Sunni conservatism Vs Shiite extremism
If so, how to explain the current Sunni variant of Islamic terrorism. Reminding the reader, once more, of the conclusions of opinion polls undertaken by U.S. think tanks that not less than 85 percent of Sunni muslims (including in “conservative” Saudi Arabia) are against terrorism in all its forms, history could be pertinent guide. Sunni extremism followed in the steps of Shiite (read, Iranian) terrorism and, here is the novelty, was polluted by modern Shiite political expressions, especially the Khomeinist model.
While Shiism, in its main groupings, Twelvers, Ismailis and Zaidis, developed its historical myths around the figures of the Imams, the Imams in Sunni Islam were, mostly, subordinate to the rule of rulers. Sunni power, historically, was “secularist” in this sense. Even the emphasis of the late Sultan Abdul Hamid of Turkey on his Caliphate came about after the loss of Turkey’s european properties. The same applies to present day Saudi Arabia, where the king is not an Imam nor a caliph.
By contrast, present day Sunni extremists tend to “borrow” the shiite model where the “emir” is, himself, the “imam” of the group. Thus Bin Laden (called “the contractor” in the earliest documents of the egytian Islamic Jihad) becomes “Sheikh” Bin Laden. The most pertinent example, however, was the warning by Prince Turki al-Faysal, in a major Saudi newspaper, that “magistrates (read, kings) are governors who must be obeyed, while Ulemas are merely advisors”. In the same week, Prince Talal bin Abdel Aziz published a similar piece of opinion to warn Saudi members of the official Ulemas body who seemed too keen on imitating the Khomeinist model of government.
This should point out to the solidity of the concept of “the State” in Sunni political thought, in contrast to the present day dislocation of the “state” in Iraq, Syria Lebanon and Libya. In the case of Iraq in particular (and Lebanon), it is pertinent to note the failure of the governing shiite currents to “build a state”, even where shiite parties had the full power over the huge resources of the country. The case of Iran is not different. The Teheran regime is not very different from Russia’s Soviet regime, where “the Party” dominated state organs until the fatal end.

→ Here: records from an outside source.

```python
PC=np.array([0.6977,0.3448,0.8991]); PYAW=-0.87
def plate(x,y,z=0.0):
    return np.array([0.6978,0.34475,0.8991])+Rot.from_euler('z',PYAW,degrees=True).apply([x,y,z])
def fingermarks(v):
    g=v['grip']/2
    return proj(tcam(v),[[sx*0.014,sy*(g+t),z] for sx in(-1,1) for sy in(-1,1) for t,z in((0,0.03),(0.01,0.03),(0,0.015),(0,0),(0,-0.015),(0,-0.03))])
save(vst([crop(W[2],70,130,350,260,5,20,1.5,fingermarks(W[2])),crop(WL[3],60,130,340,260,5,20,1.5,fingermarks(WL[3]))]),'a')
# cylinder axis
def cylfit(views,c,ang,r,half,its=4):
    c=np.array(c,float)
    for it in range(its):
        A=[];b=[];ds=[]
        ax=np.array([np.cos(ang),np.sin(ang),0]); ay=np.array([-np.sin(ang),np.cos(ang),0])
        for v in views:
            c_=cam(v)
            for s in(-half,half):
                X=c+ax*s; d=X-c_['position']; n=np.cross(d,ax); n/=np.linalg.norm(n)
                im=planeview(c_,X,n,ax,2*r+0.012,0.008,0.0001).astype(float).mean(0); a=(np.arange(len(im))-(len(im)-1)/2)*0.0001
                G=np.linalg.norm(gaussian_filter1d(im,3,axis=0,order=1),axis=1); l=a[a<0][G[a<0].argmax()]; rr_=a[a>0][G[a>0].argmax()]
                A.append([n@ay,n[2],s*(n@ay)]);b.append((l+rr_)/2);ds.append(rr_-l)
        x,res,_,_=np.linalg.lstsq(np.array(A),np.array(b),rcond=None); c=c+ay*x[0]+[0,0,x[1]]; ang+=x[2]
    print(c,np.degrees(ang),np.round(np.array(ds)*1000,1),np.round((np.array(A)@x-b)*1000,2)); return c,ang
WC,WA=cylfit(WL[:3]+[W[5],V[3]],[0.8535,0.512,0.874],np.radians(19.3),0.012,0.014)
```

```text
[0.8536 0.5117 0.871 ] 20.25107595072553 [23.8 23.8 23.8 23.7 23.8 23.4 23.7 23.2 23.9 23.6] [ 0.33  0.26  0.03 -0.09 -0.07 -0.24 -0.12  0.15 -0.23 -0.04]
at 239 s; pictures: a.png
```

After the two first “imams”, Khomeiny and Khamenei, are the coming rulers of Iran “imams” or “heads of state”?
In conclusion, there are shadings (‘nuances’ as the French would say) in the Sunni-Shia strife often used and misused in U.S. analysis of the region. Similar shadings do exist in the attitude of Arab-Sunni states confronting an Iranian-Shiite offensive throughout the region. The tendency to look at Islamic extremist as mostly sunni should, similarly, be qualified. Even if Daesh/ISIS are mostly self-proclaimed sunni developments, it is not even certain that its “shareholders” do not include non-sunni actors: the Assad regime, Iran’s Revolutionary Guards and even ex premier Nouri el-Maliki. After all, is it not true that the active part of al-Qaida leadership is still (until the present day) transiting through Iran or using Iran as a base for its operations?